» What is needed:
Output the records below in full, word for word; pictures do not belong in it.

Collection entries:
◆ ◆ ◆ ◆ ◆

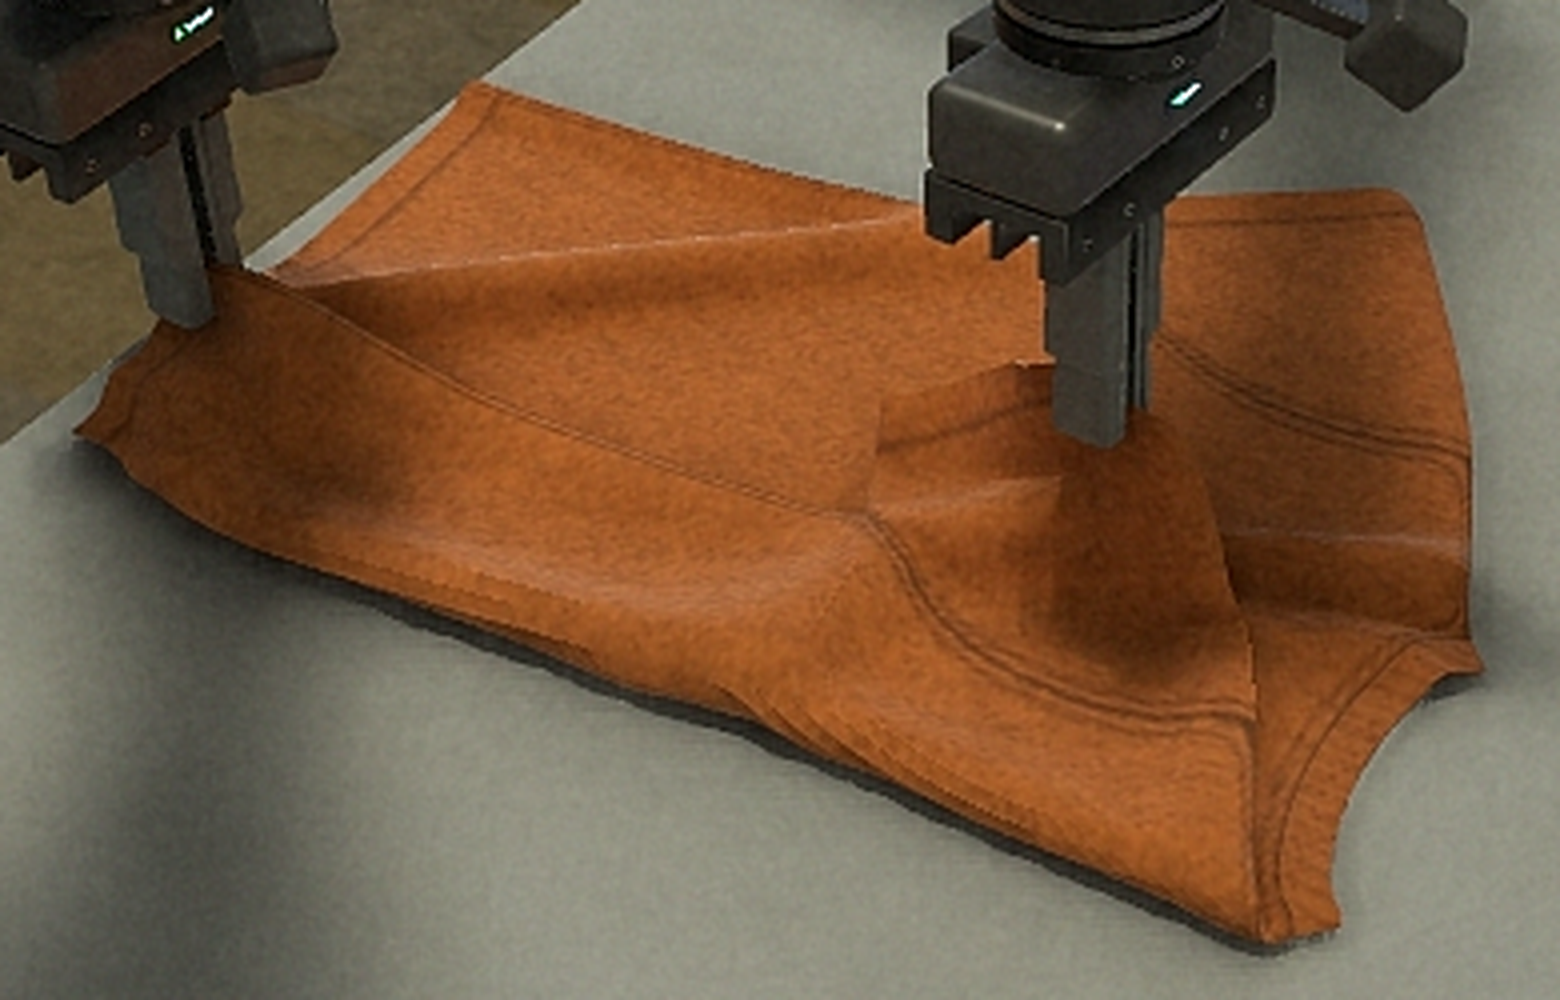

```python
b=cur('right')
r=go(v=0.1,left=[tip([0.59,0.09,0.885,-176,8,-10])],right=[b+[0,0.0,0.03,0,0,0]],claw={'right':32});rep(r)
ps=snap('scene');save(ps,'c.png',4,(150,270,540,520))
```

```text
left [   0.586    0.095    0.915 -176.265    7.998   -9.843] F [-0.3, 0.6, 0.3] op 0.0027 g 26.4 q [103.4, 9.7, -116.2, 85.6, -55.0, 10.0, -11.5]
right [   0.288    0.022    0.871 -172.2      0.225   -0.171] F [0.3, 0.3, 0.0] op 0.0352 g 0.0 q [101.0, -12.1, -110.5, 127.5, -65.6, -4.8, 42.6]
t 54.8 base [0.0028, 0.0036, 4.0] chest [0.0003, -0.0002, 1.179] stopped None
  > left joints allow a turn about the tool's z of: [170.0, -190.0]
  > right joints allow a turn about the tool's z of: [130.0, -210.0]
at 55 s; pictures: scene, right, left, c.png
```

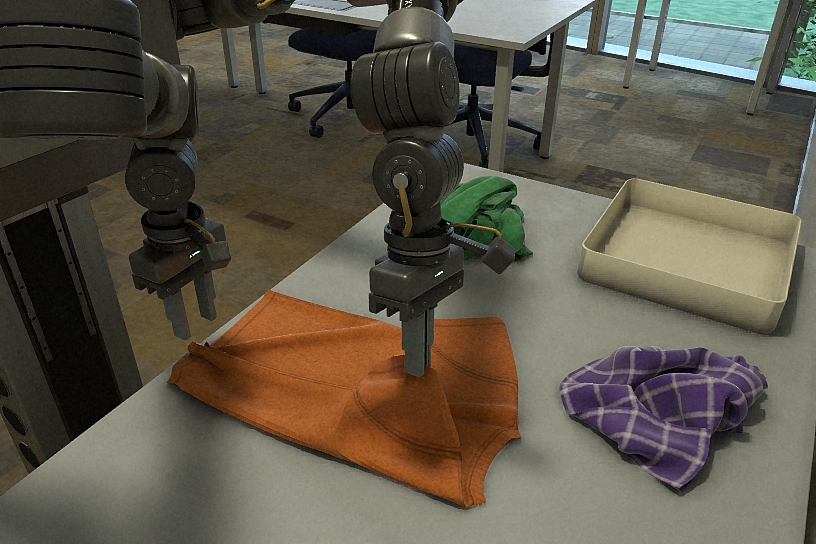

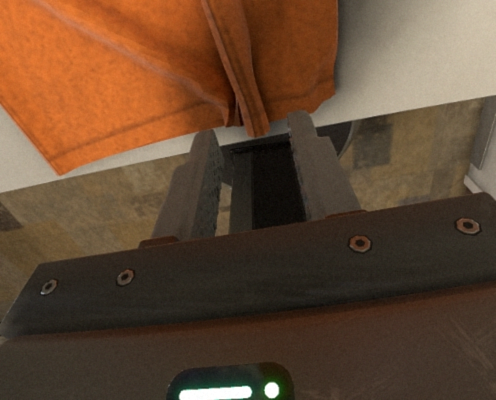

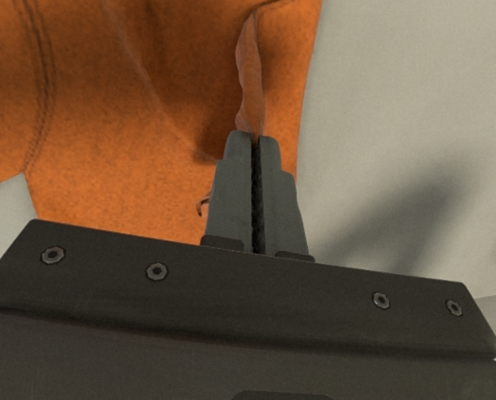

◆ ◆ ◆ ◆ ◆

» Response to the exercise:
```python
b=cur('right')
r=go(v=0.1,left=[tip([0.59,0.09,0.885,-176,8,-10])],right=[b+[0,0.0,0.03,0,0,0]],claw={'right':32});rep(r)
ps=snap('scene');save(ps,'c.png',4,(150,270,540,520))
```

```text
left [   0.586    0.095    0.915 -176.265    7.998   -9.843] F [-0.3, 0.6, 0.3] op 0.0027 g 26.4 q [103.4, 9.7, -116.2, 85.6, -55.0, 10.0, -11.5]
right [   0.288    0.022    0.871 -172.2      0.225   -0.171] F [0.3, 0.3, 0.0] op 0.0352 g 0.0 q [101.0, -12.1, -110.5, 127.5, -65.6, -4.8, 42.6]
t 54.8 base [0.0028, 0.0036, 4.0] chest [0.0003, -0.0002, 1.179] stopped None
  > left joints allow a turn about the tool's z of: [170.0, -190.0]
  > right joints allow a turn about the tool's z of: [130.0, -210.0]
at 55 s; pictures: scene, right, left, c.png
```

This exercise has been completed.